Common Mistakes That Slow You Down
Most QAs don’t struggle because automation is too difficult.
They struggle because they unknowingly take paths that make it harder than it needs to be.
Waiting to “learn enough”
You can spend months watching tutorials and still feel unprepared. And you’ll experience this feeling throughout your career – the more you learn on a topic, tool, programming language, the more you realize that it’s just the tip of the iceberg, and that’s fine.
Automation is learned by doing, not by preparing endlessly. So make sure that you also practice what you’re learning.
Copy-pasting without understanding
It’s tempting to reuse frameworks or snippets from others, or use AI tools to write the code for you.
But if something breaks and you don’t understand why, you’re stuck or even worse, you can make your framework vulnerable from a security point of view.
Use external resources – but treat them as learning tools, not shortcuts.
Automating the wrong things
Not everything should be automated.

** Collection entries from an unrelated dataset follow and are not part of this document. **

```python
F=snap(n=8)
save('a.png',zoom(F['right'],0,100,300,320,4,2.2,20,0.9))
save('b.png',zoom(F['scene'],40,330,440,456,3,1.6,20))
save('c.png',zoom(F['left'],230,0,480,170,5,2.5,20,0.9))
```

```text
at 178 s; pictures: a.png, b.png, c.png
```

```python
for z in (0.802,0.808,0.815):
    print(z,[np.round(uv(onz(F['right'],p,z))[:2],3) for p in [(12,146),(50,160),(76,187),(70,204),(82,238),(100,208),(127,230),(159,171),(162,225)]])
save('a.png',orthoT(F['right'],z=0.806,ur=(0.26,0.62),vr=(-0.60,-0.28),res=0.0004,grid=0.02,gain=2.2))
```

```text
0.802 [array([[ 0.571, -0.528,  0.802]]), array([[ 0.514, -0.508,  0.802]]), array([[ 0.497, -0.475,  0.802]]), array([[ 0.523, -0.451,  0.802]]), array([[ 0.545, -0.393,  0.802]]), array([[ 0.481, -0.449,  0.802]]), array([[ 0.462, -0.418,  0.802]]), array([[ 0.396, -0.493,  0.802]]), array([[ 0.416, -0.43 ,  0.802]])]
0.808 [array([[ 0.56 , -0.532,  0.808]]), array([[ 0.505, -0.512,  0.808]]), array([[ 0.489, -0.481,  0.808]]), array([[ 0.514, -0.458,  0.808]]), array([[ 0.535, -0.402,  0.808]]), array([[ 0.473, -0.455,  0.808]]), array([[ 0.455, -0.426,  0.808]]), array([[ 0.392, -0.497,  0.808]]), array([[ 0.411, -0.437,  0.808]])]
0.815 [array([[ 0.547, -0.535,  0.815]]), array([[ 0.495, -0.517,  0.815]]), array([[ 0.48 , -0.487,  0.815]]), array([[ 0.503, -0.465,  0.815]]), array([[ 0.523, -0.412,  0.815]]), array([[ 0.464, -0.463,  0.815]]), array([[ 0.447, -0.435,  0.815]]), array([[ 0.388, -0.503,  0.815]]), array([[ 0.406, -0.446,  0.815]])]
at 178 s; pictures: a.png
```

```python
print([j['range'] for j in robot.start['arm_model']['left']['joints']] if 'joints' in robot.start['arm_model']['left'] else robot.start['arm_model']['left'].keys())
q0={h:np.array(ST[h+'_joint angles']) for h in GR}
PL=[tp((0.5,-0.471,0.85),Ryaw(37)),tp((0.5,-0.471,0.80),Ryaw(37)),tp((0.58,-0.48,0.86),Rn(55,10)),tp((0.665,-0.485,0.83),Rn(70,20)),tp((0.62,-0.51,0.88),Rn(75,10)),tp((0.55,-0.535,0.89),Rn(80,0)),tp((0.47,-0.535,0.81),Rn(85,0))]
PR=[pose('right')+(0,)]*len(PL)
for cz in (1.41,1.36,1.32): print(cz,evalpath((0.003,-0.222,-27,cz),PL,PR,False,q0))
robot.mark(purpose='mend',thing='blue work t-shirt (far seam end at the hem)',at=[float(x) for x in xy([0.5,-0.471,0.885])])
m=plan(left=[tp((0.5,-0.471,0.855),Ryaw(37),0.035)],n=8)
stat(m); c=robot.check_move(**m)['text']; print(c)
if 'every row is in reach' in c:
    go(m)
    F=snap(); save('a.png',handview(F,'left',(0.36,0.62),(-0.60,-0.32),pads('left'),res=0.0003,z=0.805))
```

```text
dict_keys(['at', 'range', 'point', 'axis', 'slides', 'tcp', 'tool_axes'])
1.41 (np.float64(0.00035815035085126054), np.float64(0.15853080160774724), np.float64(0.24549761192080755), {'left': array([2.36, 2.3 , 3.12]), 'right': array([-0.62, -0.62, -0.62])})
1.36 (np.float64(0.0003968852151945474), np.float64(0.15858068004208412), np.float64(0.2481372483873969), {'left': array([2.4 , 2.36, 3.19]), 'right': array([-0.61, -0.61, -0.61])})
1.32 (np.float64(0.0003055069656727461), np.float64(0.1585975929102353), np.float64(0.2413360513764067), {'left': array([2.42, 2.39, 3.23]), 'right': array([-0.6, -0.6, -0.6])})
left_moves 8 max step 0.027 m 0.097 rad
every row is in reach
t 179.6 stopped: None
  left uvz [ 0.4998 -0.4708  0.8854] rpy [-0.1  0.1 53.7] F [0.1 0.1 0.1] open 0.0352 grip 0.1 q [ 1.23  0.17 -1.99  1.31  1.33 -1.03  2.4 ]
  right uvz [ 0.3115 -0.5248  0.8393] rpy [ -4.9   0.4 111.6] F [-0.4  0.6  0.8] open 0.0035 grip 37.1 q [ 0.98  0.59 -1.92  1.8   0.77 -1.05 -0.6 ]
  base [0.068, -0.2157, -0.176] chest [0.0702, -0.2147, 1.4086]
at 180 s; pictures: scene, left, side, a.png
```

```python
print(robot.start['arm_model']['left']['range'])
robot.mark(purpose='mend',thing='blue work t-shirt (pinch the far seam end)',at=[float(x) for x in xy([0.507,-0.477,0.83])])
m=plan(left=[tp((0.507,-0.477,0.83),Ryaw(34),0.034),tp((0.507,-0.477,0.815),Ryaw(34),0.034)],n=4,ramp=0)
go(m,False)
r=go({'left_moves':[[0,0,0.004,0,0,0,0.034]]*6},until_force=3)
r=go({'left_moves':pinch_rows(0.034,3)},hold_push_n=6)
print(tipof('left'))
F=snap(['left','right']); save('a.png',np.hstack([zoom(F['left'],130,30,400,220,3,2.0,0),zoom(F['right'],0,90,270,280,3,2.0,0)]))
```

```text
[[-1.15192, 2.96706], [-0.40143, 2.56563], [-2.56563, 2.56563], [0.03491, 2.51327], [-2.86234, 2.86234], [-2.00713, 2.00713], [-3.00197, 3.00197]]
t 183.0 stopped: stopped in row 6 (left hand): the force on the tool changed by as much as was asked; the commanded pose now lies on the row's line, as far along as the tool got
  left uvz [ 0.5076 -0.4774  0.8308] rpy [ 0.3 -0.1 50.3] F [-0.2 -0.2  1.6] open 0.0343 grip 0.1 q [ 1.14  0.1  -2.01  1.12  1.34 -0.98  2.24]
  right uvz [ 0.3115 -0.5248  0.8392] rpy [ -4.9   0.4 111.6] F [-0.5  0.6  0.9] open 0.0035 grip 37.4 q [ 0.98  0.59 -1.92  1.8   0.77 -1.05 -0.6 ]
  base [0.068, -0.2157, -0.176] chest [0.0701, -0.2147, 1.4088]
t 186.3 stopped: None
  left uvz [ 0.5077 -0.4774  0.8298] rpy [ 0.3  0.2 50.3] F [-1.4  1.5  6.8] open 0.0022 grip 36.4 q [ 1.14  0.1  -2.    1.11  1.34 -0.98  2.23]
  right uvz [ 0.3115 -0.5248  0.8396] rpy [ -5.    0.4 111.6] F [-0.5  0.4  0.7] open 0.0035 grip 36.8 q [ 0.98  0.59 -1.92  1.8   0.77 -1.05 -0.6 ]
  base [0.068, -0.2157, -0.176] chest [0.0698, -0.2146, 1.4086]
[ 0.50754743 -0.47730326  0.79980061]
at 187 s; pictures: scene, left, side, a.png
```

Avoid automating test cases designed for highly unstable features, tests that change frequently or edge cases with little long-term value.
Start with tests that are stable, repeatable, meaningful. Your regression suite is a good starting point to look for candidates.
Measuring the wrong success
More tests ≠ better automation. A few well-chosen tests that catch real issues are far more valuable than a large suite nobody trusts.
What Success Looks Like in QA Automation
There’s a subtle but important shift that needs to happen.
Automation is often seen as a role upgrade – “I want to become an automation QA”, but a more useful perspective is – “I want to become a QA who solves problems more effectively”.
Automation is just one of the tools that helps you do that.
Success is not represented by building a perfect framework, knowing every tool or writing hundreds of tests.
Success looks like: reducing repetitive work, increasing confidence in releases, freeing up time for in-depth testing. And, over time, making your work more sustainable.
Closing Thoughts
There’s rarely a clear moment when you feel fully ready to start something new.
Automation is no different.
The moment usually looks like:
- a test you’ve run too many times.
- a task that feels unnecessarily repetitive.
- a small frustration you’ve learned to tolerate.
That’s your signal.
You don’t need a perfect plan.
You don’t need full confidence.
You just need to start small – and accept that figuring things out is part of the job.
The best time to start automating was when the repetition began.